BSE全頭検査、20カ月以下を除外 安全委が緩和容認】(朝日 3/28)

牛海綿状脳症(BSE)の国内対策見直し案を審議している食品安全委員会プリオン専門調査会は28日、全頭検査の対象から生後20カ月以下の牛を除外する新たな基準を容認することで合意した。

まだ未知の部分が多い病原体に対し、この様に外圧に負けるような形で結論を出しても良いのだろうか。

折りしも、福岡伸一氏の「もう牛を食べても安心か (文春新書)」を読んでいるところである。各紙の記事を読む限り、事態は、福岡氏の危惧している点は解決どころか、放置されたまま推移している。
本日は朝日新聞読売新聞産経新聞の三紙がその社説でこのBSE全頭検査緩和のニュースを論じている。
朝日は今回の結論は妥当なものだとしているものの、米国産牛肉の安全性についてはさらなる審議が必要との立場だ。

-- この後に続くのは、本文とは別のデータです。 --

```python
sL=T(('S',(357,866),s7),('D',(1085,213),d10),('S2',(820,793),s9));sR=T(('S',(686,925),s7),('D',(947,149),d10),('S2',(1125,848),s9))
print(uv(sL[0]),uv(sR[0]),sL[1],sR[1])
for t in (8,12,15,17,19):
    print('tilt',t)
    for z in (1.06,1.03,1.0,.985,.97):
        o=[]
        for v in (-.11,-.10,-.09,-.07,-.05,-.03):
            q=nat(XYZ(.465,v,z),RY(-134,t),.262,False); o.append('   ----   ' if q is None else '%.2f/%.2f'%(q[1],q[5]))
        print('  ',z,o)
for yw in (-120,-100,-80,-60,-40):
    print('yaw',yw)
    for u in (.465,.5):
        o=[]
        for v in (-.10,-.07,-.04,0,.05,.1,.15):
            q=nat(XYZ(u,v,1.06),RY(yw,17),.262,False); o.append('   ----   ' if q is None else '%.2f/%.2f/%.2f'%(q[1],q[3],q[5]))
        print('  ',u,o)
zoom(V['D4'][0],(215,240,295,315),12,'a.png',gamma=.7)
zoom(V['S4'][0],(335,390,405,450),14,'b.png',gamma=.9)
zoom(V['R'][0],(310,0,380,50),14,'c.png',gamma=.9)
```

ま、ごもっともといったところだろう。
読売は早期に輸入再開するべきだとの立場で、今後も輸入再開まで早急なる対応が望まれ、今回の緩和決定も遅すぎると断じている。この主張はいただけない。一方の学者の言い分を鵜呑みにし、それを"常識"とまで言い放っている。本記者は、他方の学者の意見を全く知らないのか、単に無視しているだけなのだろうか。
産経は、消費者がリスクについて適切に判断できる材料を政府は示すべきだとし、輸入再開に対してはポジティブな印象だ。あまりにも主張が薄く、読むに値しない。
現在の日本では、100%ではないが、できるだけのことをした結果、できるだけ安全な牛肉が市場に出ていると消費者は信じているのである。ここに安全性が著しく低下した商品が流入してきた場合、表示の偽装が当たり前化している現在である、当然、牛肉の安全性は流入してきた商品と同等か、場合によってはそれ以下とみなすだろう。
産経新聞は「消費者の側も「食の安全」には自ら判断することも求められる時代になっている。」等と簡単に書く。何を根拠に判断すれば良い? 偽装を暴くことができるのは誰だ? 個々の消費者が調べることができることなんて、高が知れている。メディアには問題の本質を履き違えることなく、必要かつ論理的な議論を展開してもらいたい。最近のLivedoorとフジテレビの取り扱いを眺めていると、そんな要望は望むべくもなさそうだ。。。